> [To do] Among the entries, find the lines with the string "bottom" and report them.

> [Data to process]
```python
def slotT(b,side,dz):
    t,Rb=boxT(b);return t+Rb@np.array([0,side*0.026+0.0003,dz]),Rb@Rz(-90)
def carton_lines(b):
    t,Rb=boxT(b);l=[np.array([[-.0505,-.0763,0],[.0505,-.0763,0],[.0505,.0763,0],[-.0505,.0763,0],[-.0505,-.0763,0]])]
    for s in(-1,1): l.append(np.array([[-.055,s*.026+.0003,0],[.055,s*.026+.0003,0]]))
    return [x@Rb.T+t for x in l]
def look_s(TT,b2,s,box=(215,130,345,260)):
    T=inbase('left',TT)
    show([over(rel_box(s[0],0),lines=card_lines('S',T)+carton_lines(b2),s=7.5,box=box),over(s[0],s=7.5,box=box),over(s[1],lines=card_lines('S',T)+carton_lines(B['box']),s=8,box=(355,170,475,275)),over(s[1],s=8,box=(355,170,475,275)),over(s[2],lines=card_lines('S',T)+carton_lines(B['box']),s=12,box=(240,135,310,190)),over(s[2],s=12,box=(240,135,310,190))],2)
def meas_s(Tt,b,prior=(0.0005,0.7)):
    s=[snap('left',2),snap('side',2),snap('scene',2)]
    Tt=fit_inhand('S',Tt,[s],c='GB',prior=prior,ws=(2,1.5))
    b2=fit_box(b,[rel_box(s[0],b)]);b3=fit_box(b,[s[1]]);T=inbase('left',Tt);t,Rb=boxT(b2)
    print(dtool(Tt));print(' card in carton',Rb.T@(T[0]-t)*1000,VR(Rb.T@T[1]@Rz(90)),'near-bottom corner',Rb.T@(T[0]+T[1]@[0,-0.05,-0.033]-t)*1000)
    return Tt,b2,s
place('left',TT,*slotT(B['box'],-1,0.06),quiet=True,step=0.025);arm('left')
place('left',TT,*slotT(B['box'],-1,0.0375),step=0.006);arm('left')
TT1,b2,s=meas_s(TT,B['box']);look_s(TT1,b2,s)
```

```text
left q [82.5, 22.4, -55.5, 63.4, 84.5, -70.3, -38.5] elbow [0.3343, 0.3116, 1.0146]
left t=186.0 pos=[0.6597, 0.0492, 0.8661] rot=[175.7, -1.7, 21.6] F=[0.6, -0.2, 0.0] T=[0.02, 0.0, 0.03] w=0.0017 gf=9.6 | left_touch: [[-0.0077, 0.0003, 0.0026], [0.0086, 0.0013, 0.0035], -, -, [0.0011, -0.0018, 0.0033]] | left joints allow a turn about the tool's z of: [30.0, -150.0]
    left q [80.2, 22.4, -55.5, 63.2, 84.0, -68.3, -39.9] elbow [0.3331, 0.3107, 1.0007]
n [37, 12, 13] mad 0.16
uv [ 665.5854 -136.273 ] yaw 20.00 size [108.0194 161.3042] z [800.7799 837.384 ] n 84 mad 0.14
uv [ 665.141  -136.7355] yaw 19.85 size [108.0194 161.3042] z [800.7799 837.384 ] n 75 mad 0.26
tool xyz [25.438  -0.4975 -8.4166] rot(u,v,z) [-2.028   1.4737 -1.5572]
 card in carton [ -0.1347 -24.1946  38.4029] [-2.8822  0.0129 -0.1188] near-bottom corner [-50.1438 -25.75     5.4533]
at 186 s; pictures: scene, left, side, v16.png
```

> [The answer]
    print(dtool(Tt));print(' card in carton',Rb.T@(T[0]-t)*1000,VR(Rb.T@T[1]@Rz(90)),'near-bottom corner',Rb.T@(T[0]+T[1]@[0,-0.05,-0.033]-t)*1000)
 card in carton [ -0.1347 -24.1946  38.4029] [-2.8822  0.0129 -0.1188] near-bottom corner [-50.1438 -25.75     5.4533]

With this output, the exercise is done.